Bill Reuben was wounded twice in Belgium. He was furious in 1985 when Reagan went to the SS cemetary in Bitburg cemetary and while laying a wreath uttered some bullshit about what united the Germans and the American soldiers was their battle against evil. Bill said he remembered being in the hospital in 1945 and hearing the American traitor known as Lord Haw Haw on the radio, intoning to the allied soldiers that it was madness that the two sides were slaughtering each other while not understanding that their real enemy was Russia, the country that lost some 20 million people to the Nazis. Lord Haw Haw was hung for treason in 1946. Bill said bitterly, "I don't know any discernible difference between the certifiably traitorous message I heard broadcast from Germany in 1945 and what was delivered by Reagan at Bitburg."

Then there was David Clyne. Going back to the revolution, David's working class family had always gone to war for this country. They were expected to answer the call and they did, without questioning it. When he turned 18 during the Vietnam  War, he was expected to as well, and he did as he was told. As an infantrymen in the jungles, he was wounded three times. Sitting in a a Jersey City tenement apartment he heated only by an open stove door, he told me that while he was in the hospital, he began to read about the history of the war and began to understand the cynicism behind it. He became involved in Vietnam Veterans Against the War and was an activist the rest of his life.

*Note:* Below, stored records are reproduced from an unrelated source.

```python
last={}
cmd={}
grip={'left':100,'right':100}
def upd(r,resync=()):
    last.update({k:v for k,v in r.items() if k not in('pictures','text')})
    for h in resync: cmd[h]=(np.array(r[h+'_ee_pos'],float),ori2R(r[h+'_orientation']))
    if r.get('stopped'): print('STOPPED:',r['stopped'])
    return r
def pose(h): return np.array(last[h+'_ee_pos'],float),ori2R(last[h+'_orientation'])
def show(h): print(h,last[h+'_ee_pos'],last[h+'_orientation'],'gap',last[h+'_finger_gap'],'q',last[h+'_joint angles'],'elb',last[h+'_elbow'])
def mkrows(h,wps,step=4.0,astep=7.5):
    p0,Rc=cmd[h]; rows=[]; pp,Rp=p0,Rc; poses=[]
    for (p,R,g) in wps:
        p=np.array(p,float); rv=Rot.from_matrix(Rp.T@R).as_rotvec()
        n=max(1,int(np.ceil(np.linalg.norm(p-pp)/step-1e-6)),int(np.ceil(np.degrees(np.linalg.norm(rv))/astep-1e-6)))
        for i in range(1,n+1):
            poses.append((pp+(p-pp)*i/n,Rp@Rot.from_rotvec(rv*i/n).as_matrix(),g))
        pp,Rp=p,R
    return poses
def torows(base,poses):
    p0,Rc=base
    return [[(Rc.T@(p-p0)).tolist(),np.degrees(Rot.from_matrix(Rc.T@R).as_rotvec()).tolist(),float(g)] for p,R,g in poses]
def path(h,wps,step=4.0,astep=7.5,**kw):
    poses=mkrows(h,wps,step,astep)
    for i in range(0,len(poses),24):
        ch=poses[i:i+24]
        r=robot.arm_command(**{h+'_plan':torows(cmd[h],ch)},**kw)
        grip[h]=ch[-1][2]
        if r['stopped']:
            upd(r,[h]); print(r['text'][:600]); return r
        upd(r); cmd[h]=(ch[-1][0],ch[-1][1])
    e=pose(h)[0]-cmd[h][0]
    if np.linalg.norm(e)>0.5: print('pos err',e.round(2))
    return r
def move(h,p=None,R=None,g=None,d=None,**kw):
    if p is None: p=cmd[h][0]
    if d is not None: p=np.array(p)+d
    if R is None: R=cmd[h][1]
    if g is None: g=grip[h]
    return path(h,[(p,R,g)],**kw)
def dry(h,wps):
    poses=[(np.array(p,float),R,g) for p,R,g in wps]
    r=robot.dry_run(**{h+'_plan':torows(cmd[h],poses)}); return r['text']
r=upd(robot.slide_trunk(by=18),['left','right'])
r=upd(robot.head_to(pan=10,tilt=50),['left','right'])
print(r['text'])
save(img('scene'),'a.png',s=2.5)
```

The rest of his life. He saw so much death that he never got over it. When he got home, he began drinking and using drugs. By the time he straightened himself out, it was too late. He died in 2005, from the AIDS-related virus.

What did they and the others I knew all have in common, besides being marvelous individuals who were such great company? They all had a deep distrust of authority and hated that someone else, whether it was a general, lieutenant or a politician, somehow benefited from their suffering.

I sit at my desk, safe so far, stewing in anger as I watch Trump extol his "numbers" with his experts nodding behind him like so many bobblehead dolls on a shelf. And while I'm clearly one of the statistics Trump has in mind ,whose death he will point to as being part of a group that if not for him could have been much larger, I'm still one of the fortunate ones. Every day, people go continue to go to work sometimes because they can't afford not to, some because they're dedicated to seeing the sick through this, and just like Ralph, Bill, David and Phil, they're basically fodder for someone to step on to climb to the top of the heap.